What is Modelbit?
Run `modelbit.deploy()` from your Jupyter Notebook to deploy your ML model to production. Automatically get REST and Snowflake inference endpoints. Version control, CI/CD, logging, containerization, pipelines and feature stores come built-in.
Problem
Data scientists and engineers face complexities when transitioning machine learning models from a Jupyter Notebook development environment to a production environment. The challenges include dealing with REST and Snowflake inference endpoints, version control, CI/CD, logging, containerization, pipelines, and feature stores, which can be time-consuming and require specialized knowledge. The difficulties in deploying ML models to production efficiently and securely.
Solution
Modelbit is a cloud-based platform that simplifies the deployment of machine learning models to production from a Jupyter Notebook. By running modelbit.deploy() command, users can automatically get REST and Snowflake inference endpoints. The platform also provides version control, CI/CD, logging, containerization, pipelines, and feature stores built-in, facilitating a smoother transition of ML models to a scalable and manageable production environment.
Customers
Data scientists and machine learning engineers working in various industries that require quick and efficient deployment of machine learning models to production, including but not limited to, technology, finance, healthcare, and retail.
Unique Features
Automatic generation of REST and Snowflake inference endpoints from Jupyter Notebooks, comprehensive built-in features such as version control, CI/CD, logging, containerization, pipelines, and feature stores, which distinguish Modelbit from conventional deployment solutions.
User Comments
Users generally perceive Modelbit as a groundbreaking tool that significantly eases the deployment process of ML models.

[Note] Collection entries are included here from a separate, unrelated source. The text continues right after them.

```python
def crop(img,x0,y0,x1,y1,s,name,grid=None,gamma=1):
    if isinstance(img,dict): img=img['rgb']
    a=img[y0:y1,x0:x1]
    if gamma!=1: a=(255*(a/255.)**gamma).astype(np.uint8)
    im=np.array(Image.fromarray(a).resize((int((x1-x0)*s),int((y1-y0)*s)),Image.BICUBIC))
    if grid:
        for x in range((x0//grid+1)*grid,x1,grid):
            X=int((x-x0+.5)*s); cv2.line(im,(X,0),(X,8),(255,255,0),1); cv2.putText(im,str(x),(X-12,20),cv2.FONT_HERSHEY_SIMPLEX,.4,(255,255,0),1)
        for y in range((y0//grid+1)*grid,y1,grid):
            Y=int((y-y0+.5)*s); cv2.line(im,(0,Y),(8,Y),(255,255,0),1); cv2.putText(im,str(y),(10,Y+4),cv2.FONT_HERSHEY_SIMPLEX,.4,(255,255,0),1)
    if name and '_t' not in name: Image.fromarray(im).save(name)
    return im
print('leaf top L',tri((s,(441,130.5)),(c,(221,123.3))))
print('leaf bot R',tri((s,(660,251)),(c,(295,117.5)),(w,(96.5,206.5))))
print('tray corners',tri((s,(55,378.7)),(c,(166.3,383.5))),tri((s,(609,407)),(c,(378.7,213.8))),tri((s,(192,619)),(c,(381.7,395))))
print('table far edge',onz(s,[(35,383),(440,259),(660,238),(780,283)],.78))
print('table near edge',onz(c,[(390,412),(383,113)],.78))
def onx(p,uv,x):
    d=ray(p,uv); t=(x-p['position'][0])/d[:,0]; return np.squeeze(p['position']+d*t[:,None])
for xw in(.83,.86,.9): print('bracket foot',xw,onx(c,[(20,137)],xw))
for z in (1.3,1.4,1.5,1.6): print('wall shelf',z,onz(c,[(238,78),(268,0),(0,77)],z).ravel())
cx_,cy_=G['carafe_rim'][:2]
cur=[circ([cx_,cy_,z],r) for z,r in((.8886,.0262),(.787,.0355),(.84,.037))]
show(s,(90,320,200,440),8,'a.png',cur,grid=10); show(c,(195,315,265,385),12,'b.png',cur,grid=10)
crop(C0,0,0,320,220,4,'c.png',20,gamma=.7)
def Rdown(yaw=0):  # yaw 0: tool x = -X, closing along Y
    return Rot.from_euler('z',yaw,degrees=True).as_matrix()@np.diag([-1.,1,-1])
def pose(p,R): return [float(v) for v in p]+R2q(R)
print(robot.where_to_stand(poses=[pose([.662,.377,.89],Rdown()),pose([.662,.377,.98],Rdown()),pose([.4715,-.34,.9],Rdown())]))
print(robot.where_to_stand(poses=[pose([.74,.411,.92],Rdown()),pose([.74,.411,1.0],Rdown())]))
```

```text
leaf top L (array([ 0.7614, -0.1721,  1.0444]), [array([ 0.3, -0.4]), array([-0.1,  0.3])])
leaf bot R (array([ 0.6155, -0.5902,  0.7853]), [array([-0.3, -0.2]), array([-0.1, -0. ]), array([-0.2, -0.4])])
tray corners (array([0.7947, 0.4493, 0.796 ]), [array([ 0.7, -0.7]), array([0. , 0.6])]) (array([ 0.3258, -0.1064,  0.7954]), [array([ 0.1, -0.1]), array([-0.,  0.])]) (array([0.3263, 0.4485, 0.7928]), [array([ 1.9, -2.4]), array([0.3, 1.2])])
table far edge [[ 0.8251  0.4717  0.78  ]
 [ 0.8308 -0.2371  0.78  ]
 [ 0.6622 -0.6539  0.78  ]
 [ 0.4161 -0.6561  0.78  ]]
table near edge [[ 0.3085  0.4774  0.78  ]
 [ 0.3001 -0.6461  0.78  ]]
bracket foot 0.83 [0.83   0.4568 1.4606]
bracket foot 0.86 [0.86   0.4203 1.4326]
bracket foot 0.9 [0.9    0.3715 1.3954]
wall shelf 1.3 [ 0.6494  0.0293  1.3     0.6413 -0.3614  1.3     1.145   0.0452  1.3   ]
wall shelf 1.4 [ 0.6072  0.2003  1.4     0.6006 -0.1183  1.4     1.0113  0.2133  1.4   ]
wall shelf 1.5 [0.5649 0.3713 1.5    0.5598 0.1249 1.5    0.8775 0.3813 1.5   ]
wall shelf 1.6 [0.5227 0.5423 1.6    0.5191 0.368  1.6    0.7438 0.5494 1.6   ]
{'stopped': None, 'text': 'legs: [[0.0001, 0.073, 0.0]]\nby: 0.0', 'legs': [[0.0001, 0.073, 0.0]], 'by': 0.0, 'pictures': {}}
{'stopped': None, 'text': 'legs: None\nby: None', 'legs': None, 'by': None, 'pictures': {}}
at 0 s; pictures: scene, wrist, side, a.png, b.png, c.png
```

Appreciation for the ease of transitioning from Jupyter Notebooks to production.
Positive comments on the inclusion of built-in features like version control and CI/CD.
Some users express desire for more granular control over certain features.
Overall, feedback is highly positive, with users recommending Modelbit for its efficiency and convenience.
Traction
Information on Modelbit's specific traction metrics such as number of users, MRR (or ARR)/revenue, or financing is not readily available as of the knowledge cutoff in April 2023.
Market Size
Information on the specific market size for ML model deployment platforms is not readily available. However, the global machine learning market size is expected to grow from $1 billion in 2016 to $8.8 billion by 2022.